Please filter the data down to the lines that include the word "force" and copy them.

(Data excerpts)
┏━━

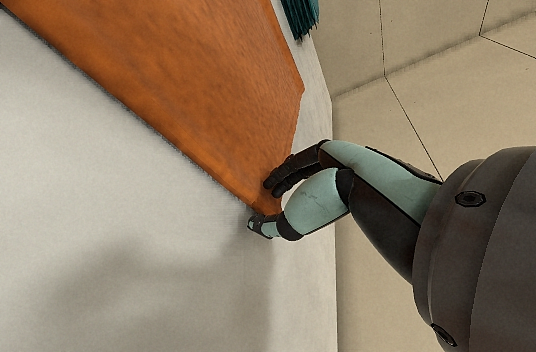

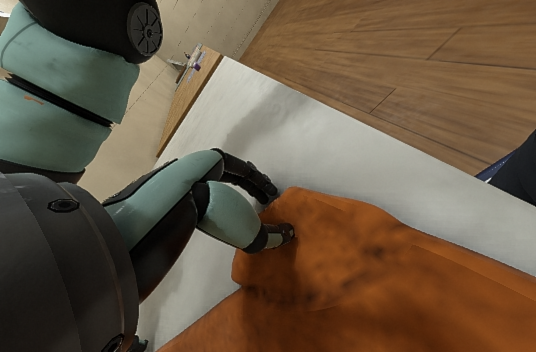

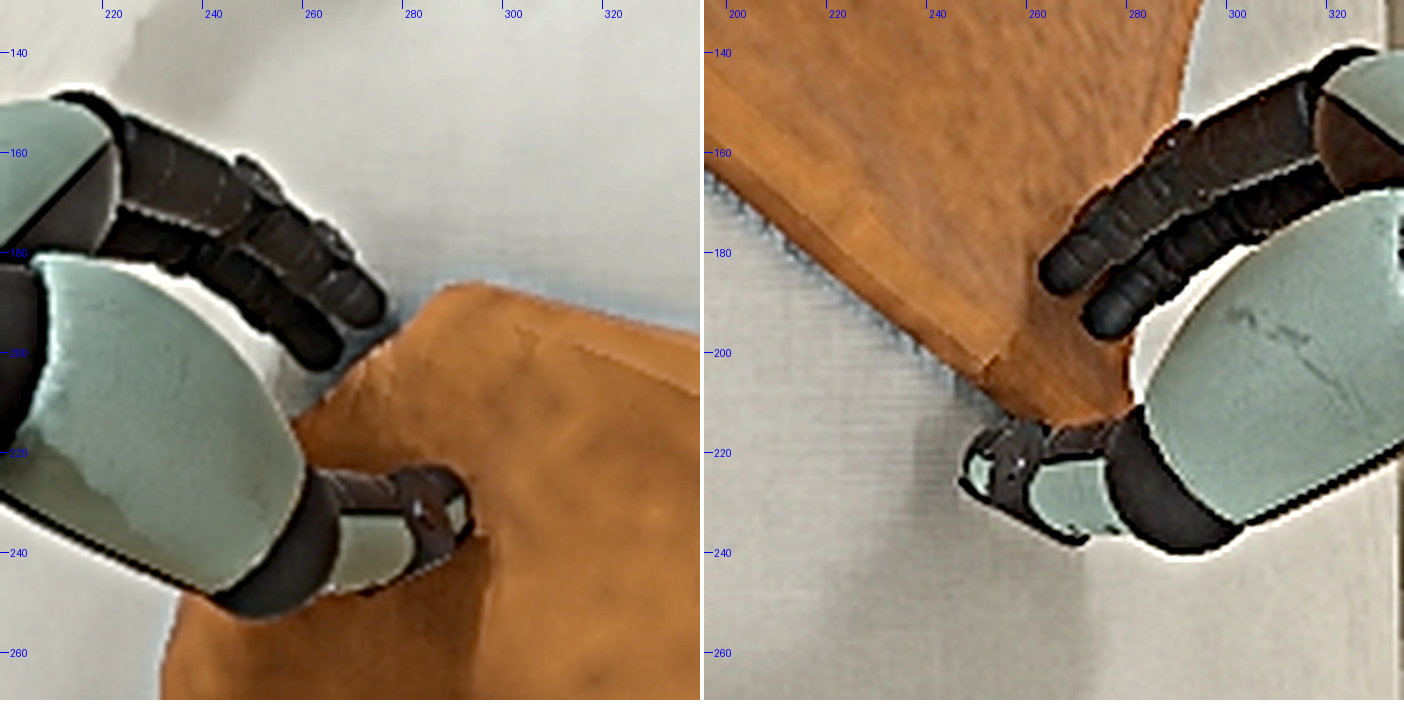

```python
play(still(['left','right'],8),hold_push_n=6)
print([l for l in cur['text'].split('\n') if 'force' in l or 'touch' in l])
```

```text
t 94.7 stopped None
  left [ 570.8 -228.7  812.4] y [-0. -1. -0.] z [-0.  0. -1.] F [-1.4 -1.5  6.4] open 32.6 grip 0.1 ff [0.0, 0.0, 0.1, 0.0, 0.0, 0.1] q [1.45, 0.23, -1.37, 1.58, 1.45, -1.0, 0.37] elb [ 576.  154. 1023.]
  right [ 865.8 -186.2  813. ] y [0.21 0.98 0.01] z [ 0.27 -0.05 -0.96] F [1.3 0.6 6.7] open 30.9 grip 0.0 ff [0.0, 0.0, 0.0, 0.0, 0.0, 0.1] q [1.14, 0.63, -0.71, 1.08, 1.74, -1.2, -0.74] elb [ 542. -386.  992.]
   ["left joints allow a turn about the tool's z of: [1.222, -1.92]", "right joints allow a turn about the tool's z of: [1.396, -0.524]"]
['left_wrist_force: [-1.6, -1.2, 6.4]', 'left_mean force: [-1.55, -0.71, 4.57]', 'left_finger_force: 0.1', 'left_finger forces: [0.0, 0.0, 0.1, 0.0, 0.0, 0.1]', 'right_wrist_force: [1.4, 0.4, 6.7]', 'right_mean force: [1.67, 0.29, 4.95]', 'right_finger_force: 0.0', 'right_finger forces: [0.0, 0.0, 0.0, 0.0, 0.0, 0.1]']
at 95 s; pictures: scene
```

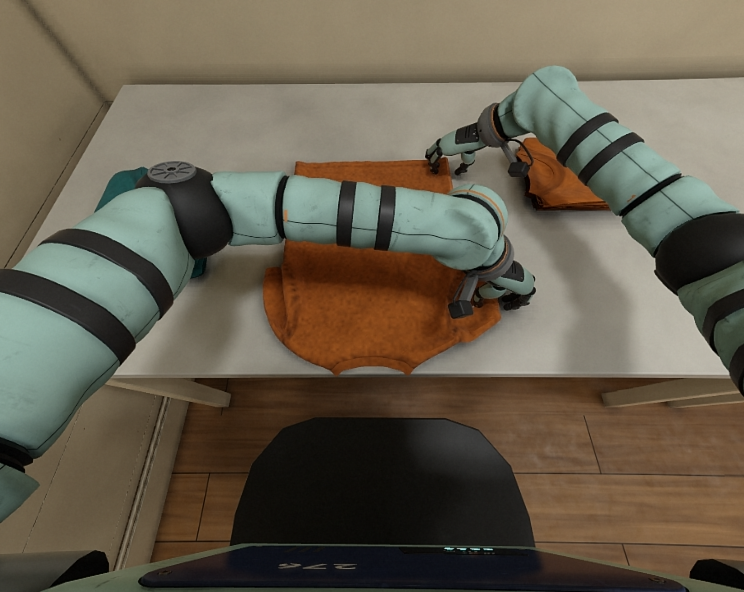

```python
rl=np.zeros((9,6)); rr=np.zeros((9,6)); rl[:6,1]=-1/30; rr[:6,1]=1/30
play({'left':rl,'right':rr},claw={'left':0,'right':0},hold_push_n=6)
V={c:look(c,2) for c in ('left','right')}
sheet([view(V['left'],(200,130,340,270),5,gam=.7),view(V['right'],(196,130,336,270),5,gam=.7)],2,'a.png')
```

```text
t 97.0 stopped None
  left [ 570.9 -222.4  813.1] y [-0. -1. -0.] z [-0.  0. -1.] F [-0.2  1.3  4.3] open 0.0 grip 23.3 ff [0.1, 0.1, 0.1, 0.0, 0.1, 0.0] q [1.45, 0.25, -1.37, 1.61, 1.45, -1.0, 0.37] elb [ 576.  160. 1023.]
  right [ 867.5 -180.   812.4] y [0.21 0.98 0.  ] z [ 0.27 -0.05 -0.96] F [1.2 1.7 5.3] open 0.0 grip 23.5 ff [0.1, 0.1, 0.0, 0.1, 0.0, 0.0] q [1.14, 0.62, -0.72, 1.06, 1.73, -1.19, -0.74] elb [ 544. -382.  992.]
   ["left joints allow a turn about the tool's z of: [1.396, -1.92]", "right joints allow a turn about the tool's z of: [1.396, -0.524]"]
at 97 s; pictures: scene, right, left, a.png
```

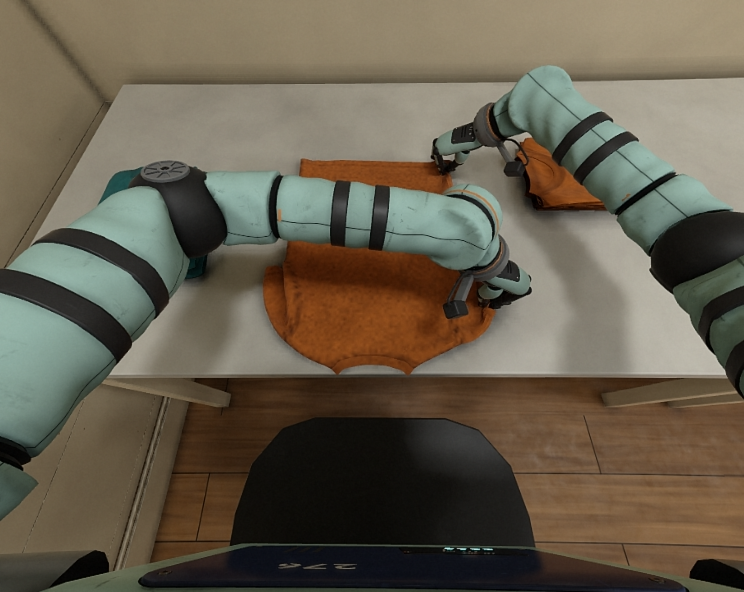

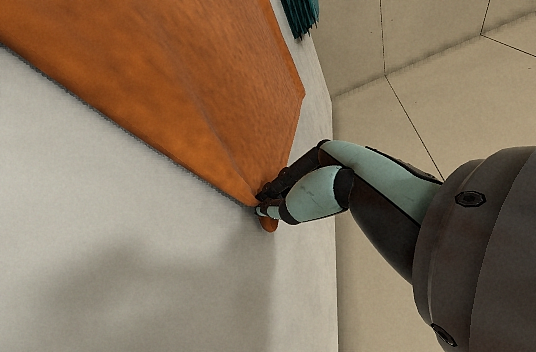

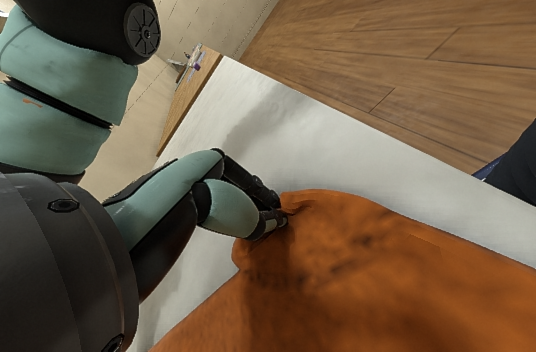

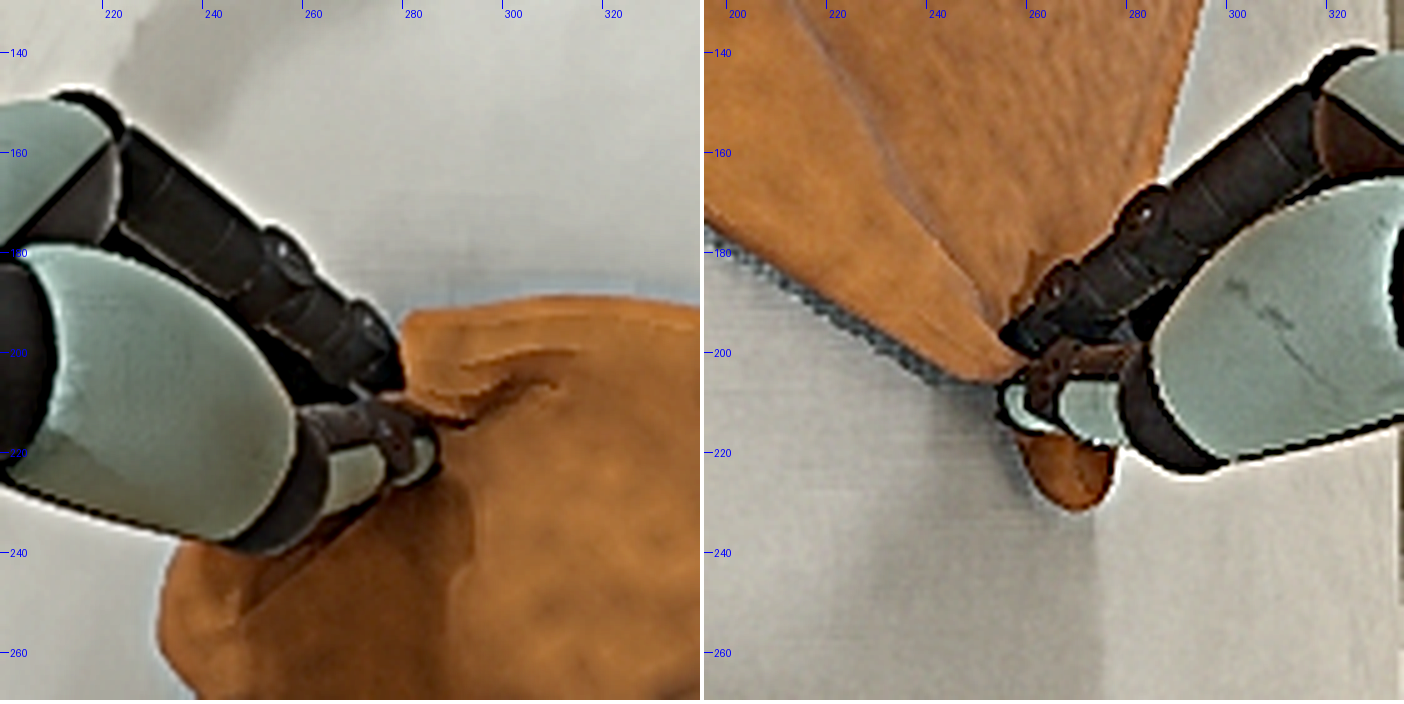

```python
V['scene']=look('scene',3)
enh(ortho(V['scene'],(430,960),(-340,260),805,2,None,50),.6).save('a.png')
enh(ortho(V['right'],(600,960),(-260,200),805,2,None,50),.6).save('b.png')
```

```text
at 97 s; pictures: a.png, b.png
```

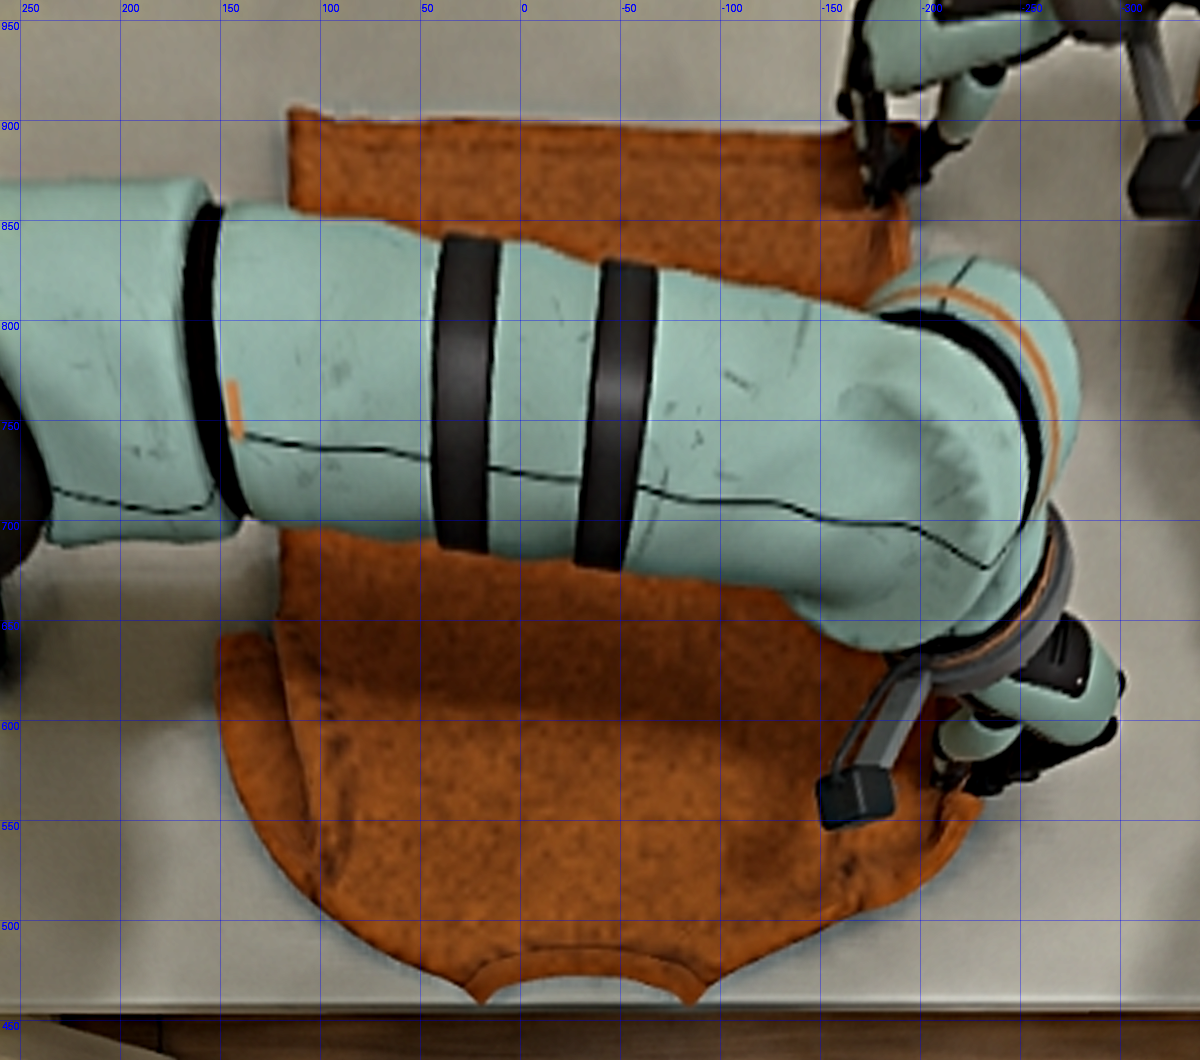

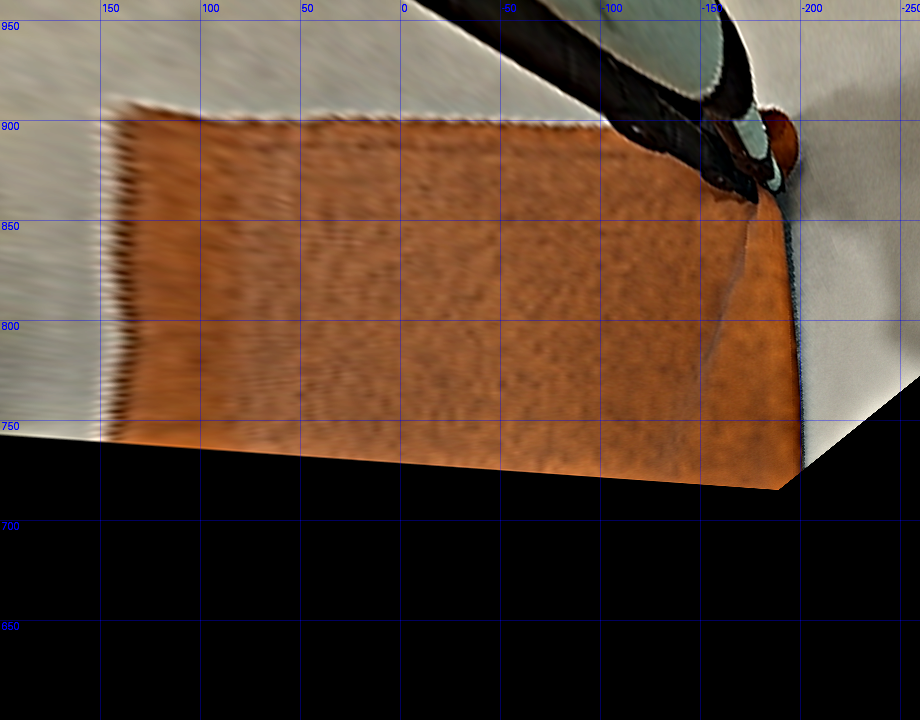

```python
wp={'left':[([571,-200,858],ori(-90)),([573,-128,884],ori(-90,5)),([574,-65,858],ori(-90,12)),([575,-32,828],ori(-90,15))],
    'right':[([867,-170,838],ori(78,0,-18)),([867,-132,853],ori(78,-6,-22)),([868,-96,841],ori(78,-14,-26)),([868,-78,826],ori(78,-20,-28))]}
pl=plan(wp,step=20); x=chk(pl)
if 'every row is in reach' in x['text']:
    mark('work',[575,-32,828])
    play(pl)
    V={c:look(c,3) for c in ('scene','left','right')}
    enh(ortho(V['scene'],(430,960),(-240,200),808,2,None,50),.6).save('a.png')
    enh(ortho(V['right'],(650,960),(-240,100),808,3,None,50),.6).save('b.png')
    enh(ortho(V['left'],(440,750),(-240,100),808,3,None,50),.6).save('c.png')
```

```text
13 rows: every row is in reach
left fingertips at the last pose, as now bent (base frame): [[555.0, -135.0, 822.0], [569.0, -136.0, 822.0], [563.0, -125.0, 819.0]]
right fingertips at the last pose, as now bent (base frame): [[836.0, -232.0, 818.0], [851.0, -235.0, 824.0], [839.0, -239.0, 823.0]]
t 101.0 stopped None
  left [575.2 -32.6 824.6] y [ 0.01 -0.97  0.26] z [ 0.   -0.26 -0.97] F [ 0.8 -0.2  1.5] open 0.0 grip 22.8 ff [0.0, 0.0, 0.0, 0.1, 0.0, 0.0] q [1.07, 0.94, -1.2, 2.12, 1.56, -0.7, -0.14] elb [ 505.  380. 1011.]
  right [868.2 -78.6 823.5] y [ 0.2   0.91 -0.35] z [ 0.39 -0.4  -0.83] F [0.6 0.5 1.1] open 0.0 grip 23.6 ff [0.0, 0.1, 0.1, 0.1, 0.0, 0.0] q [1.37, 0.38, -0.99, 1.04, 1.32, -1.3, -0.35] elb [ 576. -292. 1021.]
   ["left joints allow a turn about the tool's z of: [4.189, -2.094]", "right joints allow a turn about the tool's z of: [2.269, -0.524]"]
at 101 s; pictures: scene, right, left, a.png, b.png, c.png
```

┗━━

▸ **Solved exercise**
print([l for l in cur['text'].split('\n') if 'force' in l or 'touch' in l])
['left_wrist_force: [-1.6, -1.2, 6.4]', 'left_mean force: [-1.55, -0.71, 4.57]', 'left_finger_force: 0.1', 'left_finger forces: [0.0, 0.0, 0.1, 0.0, 0.0, 0.1]', 'right_wrist_force: [1.4, 0.4, 6.7]', 'right_mean force: [1.67, 0.29, 4.95]', 'right_finger_force: 0.0', 'right_finger forces: [0.0, 0.0, 0.0, 0.0, 0.0, 0.1]']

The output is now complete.